Reaching a graveyard orbit is surprisingly cheap in fuel terms. A typical 2,000-kilogram geostationary satellite needs only about 8 kilograms of propellant to raise its orbit by the recommended minimum of 280 kilometers. That translates to a velocity change of roughly 12 meters per second, a tiny nudge by spacecraft standards. Mission planners reserve this fuel from the start, budgeting it into the satellite’s total propellant load so there’s always enough left for one final maneuver when the mission ends.

The exact altitude a satellite needs to reach depends on its physical characteristics. The international formula accounts for the satellite’s reflectivity and its size relative to its mass, because sunlight exerts a small but constant pressure on orbiting objects. A large, lightweight satellite with big solar panels gets pushed around more by sunlight than a compact, heavy one, so it needs to be parked higher to stay clear of the geostationary belt over the long term.

What Happens After Disposal

Once a satellite reaches its graveyard orbit, ground controllers send a final sequence of commands to shut down all instruments and decommission the spacecraft. From that point on, the satellite is an inert piece of metal drifting in a slow, slightly elliptical path above the geostationary ring. It will remain there for hundreds, potentially thousands, of years. There is no mechanism to bring it back or clean it up with current technology.

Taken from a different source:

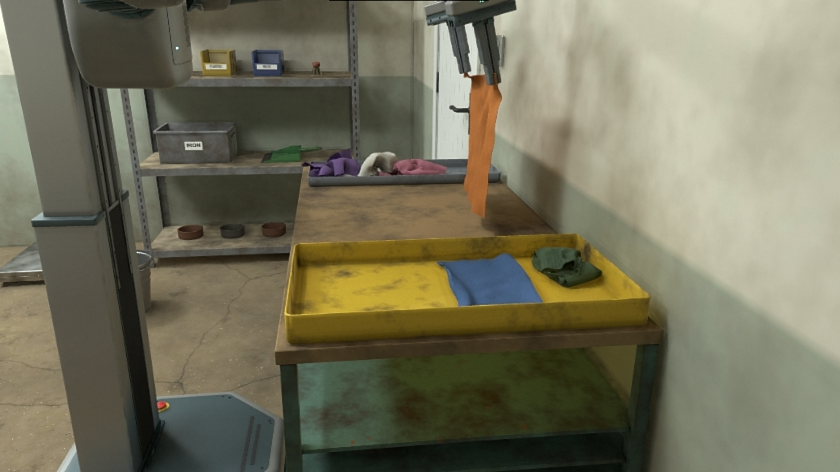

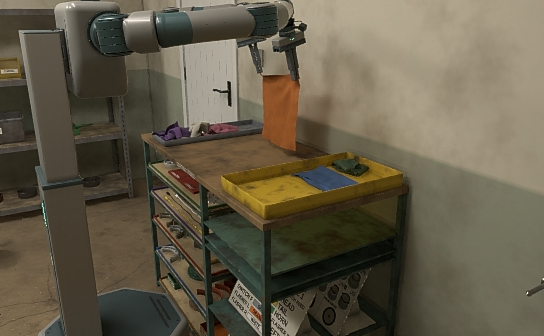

These retired satellites don’t stay perfectly still. Solar radiation pressure gradually shifts their orbits over time, changing their shape and tilt. The gravitational pull of the Moon and Sun also introduces slow wobbles. These effects are small on human timescales but significant over centuries, which is why the recommended disposal altitude includes a buffer above the minimum safe distance.

The Growing Collision Risk

Graveyard orbits solve one problem (keeping dead satellites away from working ones) while creating another: a slowly accumulating population of uncontrolled objects all sharing a similar orbital band. Research from the Aerospace Corporation and ESA found that the collision risk between disposed satellites in graveyard orbits is one to three orders of magnitude higher than the risk those same satellites pose to the active constellation below them.

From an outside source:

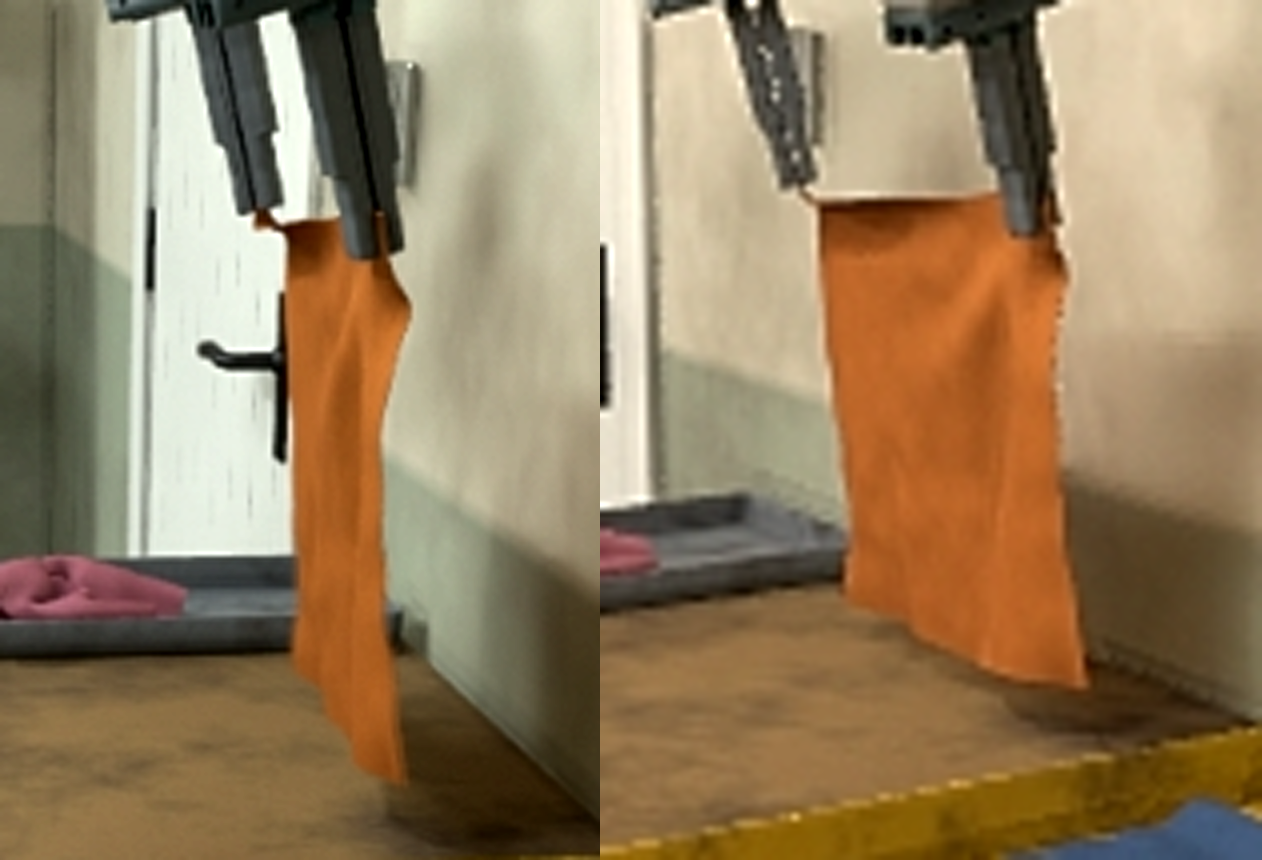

For one studied scenario involving a medium-Earth orbit constellation, the cumulative probability of a collision between disposed satellites reached 2.4% after 100 years and climbed to 12.6% after 200 years. Alternative disposal strategies that place satellites into more eccentric (elongated) orbits can reduce that risk significantly, bringing the 200-year collision probability down to around 3%. But even low-probability collisions matter at these altitudes, because any debris generated would persist indefinitely with no atmospheric drag to clean it up.

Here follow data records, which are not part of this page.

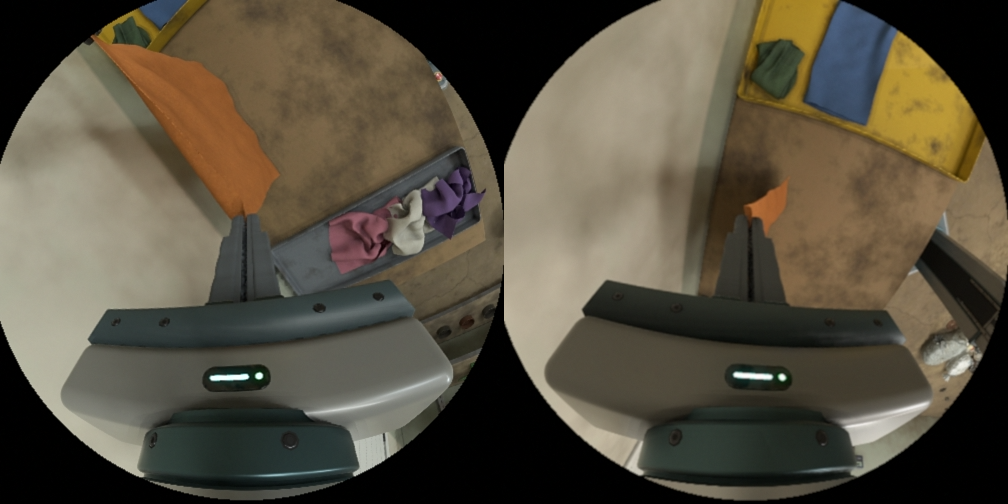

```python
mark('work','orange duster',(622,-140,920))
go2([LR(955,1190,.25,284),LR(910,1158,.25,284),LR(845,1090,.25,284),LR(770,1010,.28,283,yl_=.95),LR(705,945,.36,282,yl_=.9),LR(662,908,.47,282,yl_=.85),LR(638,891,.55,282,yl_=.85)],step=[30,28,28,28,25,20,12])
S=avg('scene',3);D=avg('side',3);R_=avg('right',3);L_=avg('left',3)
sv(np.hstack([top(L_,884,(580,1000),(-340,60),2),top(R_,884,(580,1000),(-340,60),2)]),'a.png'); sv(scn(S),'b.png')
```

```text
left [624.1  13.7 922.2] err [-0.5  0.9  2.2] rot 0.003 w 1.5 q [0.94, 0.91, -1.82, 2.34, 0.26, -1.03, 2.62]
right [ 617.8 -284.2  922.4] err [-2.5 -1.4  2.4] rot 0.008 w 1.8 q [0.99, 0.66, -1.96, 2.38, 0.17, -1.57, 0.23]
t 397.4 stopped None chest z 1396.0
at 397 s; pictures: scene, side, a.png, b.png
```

Other Names for the Same Thing

You may see graveyard orbits referred to as “supersynchronous orbits,” “disposal orbits,” or informally as “junk orbits.” These all describe the same concept: a parking altitude above the geostationary belt reserved for decommissioned spacecraft. NASA uses “supersynchronous” and “graveyard” interchangeably in its training materials. The term “graveyard” has stuck in popular usage because it captures the reality: satellites sent there are permanently retired, with no prospect of retrieval or reuse.

The graveyard orbit concept applies primarily to geostationary satellites, but disposal strategies exist for other high-altitude orbits too. Navigation satellite constellations in medium-Earth orbit, like GPS, face similar disposal challenges and use comparable approaches, raising retired satellites above the operational altitude band. The underlying principle is the same: when you can’t bring a satellite down, move it up and out of the way.